The Persian Gulf might remind you of many things. The excessive amount of oil, the skyscrapers in Dubai, the Arab league or the fight over its name. But it’s almost unlikely to remind you of some of the most remote islands in the world where a totally different culture and lifestyle is practised. I’m talking about Qeshm island – the biggest island in the Persian Gulf yet one of the most refreshingly untouched. There are pros and cons to how remote this place is. Just about a decade ago, Iranians would never skip out on the luxury of Kish island and spend holidays here instead. Today it has become the trend and there’s even a flow of international tourists that come to see some of the most outstanding geological sites of the region or even the world.
As of 2006, considering the exceptional geology of the island, a Geopark was installed in the western region of Qeshm island and became the only registered Geopark in the Middle East recognized by UNESCO. This was again another excuse to bring Qeshm island into the spotlight. If you travel to Qeshm you’d quickly realize the amount of construction going on. A couple of 5 star hotels are about to open, a new hospital has just started working, dozens of new shopping malls and a lot more. But the infrastructure has a long way to go before Qeshm island can become the ideal tourist destination.
But despite all this, I made it to this exotic island. I wanted to go somewhere different from anywhere else I had been and Qeshm came out to be the best decision. I was confronted with an absolute new culture in my own country. During the years I have spent living in Iran I don’t think I have really come across any friends from the south or specifically the Hormozgan province. Amongst the huge number of immigrants from other cities in Tehran, southerners seem to prefer their hometown to the hustle and bustle of the capital.

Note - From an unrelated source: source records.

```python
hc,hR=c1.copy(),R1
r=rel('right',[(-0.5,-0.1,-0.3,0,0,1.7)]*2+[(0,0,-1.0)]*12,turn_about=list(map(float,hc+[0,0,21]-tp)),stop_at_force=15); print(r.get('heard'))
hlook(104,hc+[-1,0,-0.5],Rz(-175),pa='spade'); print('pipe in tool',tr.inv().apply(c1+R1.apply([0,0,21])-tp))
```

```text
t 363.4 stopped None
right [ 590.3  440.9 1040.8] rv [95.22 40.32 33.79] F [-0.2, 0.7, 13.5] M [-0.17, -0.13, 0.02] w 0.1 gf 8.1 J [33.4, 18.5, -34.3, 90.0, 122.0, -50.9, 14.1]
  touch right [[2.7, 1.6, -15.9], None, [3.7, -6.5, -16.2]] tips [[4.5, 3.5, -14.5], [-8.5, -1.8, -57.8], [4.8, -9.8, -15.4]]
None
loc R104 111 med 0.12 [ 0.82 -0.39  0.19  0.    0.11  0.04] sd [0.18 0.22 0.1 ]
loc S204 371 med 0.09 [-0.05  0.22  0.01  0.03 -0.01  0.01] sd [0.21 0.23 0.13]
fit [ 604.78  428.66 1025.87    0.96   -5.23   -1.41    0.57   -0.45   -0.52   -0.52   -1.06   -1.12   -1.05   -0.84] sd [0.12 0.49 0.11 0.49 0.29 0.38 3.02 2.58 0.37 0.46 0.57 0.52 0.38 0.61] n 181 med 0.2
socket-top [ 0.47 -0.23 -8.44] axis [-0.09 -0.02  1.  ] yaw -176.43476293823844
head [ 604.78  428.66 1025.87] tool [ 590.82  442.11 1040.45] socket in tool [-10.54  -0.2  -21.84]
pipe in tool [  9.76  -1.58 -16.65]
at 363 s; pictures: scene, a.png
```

Here are a few places on the island that got me mesmerised!
Top places to visit in Qeshm island:
The Stars Valley
It has taken a good 2 million years for the wind and rain to create this masterpiece. The locals seemed to think it was caused by the fall of a huge star, hence why they call it the stars valley! They also strongly believe in the existence of ghosts in the region at night time so no one dares to get close after sunset. Obviously, there has never been any actual evidence proving the idea. The belief is probably the consequence of the strange sounds echoed in between the rocks caused by the wind. But if you’re brave enough to head over here at night time you’re going to be able to pick the stars as they are going to feel so much closer to earth.

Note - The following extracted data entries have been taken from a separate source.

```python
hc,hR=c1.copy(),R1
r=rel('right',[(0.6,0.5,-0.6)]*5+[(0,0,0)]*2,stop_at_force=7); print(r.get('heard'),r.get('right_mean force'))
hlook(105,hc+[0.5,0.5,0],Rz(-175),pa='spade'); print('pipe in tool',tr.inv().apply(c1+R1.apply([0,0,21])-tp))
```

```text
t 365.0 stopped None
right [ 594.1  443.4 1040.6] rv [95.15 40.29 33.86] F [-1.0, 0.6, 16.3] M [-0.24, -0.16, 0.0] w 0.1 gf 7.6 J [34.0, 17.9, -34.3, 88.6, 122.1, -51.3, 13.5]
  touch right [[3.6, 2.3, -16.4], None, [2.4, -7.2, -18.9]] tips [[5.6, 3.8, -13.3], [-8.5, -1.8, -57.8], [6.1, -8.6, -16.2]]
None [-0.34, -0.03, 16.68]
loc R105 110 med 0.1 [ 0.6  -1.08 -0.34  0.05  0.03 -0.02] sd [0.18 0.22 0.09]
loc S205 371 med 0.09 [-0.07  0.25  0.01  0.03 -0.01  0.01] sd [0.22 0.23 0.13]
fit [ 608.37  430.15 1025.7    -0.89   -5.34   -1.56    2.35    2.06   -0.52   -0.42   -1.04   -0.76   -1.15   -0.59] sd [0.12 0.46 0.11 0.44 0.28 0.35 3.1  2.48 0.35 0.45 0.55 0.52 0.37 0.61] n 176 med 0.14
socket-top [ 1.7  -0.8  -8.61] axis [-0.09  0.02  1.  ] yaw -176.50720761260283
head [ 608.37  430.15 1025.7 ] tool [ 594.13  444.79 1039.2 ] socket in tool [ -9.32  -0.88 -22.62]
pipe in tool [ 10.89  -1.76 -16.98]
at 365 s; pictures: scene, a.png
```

Naz islands are a few tiny islands extremely close by Qeshm island itself. During a low tide, a narrow piece of land connects the two islands together and makes it reachable by car or foot. Come two hours later and you’ll have to get a boat to get to here.
Harra Mangrove forests
The Harra Mangrove forest is the biggest of its kind in the Middle East. There are speed boats available to explore the forest. During springtime, it’s told that over 150 species of migrating birds are to be found here. We got to see quite a few but we were lucky because some people see none!
And now for the best part of the trip!
After 40 min driving from the city of Qeshm (don’t confuse with the island) we got to Shib Deraz. Here’s where you can get a boat to go on a first-hand experience of dolphin watching! Sometimes the Dolphins come so close to the beach that you might even be able to observe them from land, but as for us, we had 30 min of speed boating to get a glimpse of these gorgeous creatures. Dolphins are my favourite animal of all time, so you can imagine I was in rapture when I got to see a few of them swimming by our boat as if they were doing some coordinated dance moves!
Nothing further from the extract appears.